Some say there is no “mechanism” in I-2117 to reduce prices. The market is the mechanism. If BP had refused to cut their prices when the tax went down, their customers would have simply gone to their competitors.
It is absurd to have to keep dealing with this issue, but the number of stories CO2 tax advocates can simply make up appears to be endless, and they are bound only by creativity, not reality.
Thus far, they have claimed – among other things – that:
- The cost would only be “pennies” (it added more than 40 cents per gallon of gasoline).
- That prices didn’t increase due to the tax (they did and the governor knew it).
- That prices increased because a pipeline was closed down (it wasn’t closed).
- That prices increased because oil companies suddenly became greedy (but only in Washington state and by virtually the exact amount of the CO2 tax).
- That it is impossible to know why prices change (even when everyone else, including the State of California and environmental activists like Climate Solutions say CO2 taxes increase prices).

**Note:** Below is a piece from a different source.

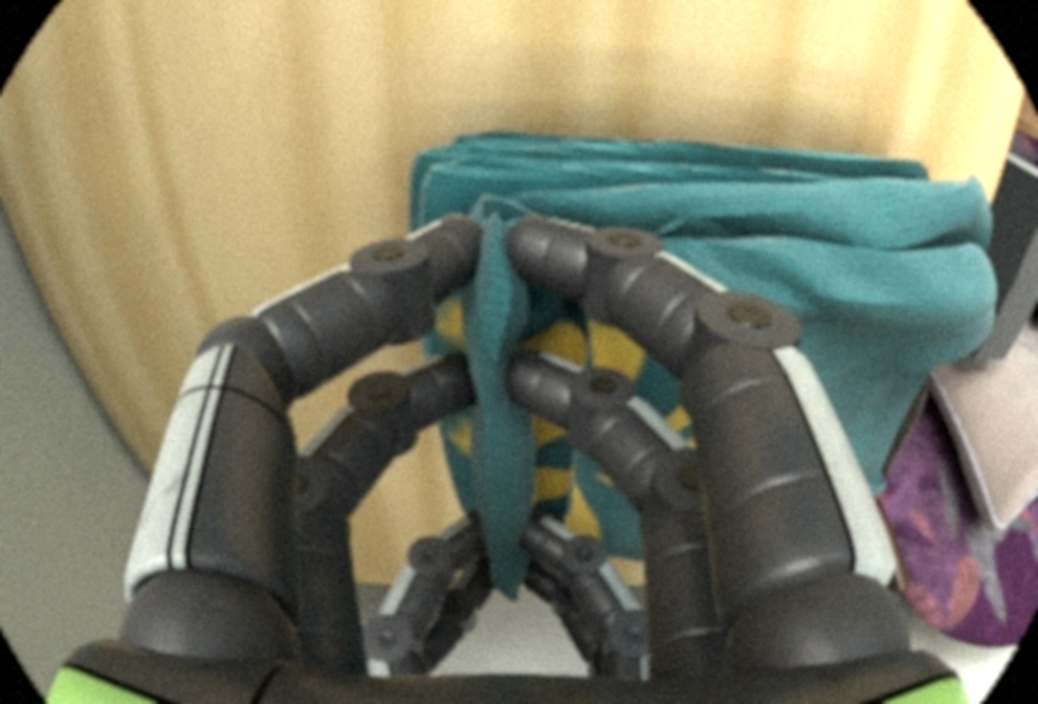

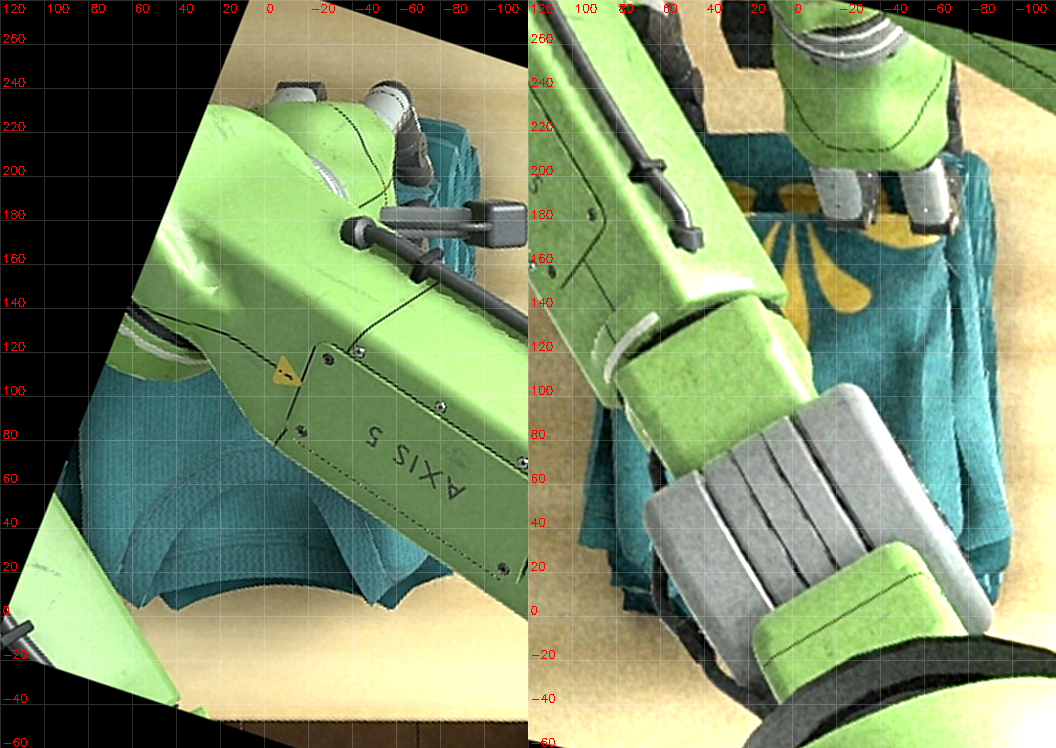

None of these things were true and each time one is disproven, supporters of the CO2 tax simply move to the next excuse promising that this time the public can trust them.
Once again, however, their own actions contradict their rhetoric. The simple truth is that if people vote “Yes” on I-2117, they will pay less.
Todd Myers is the vice president for research at the Washington Policy Center.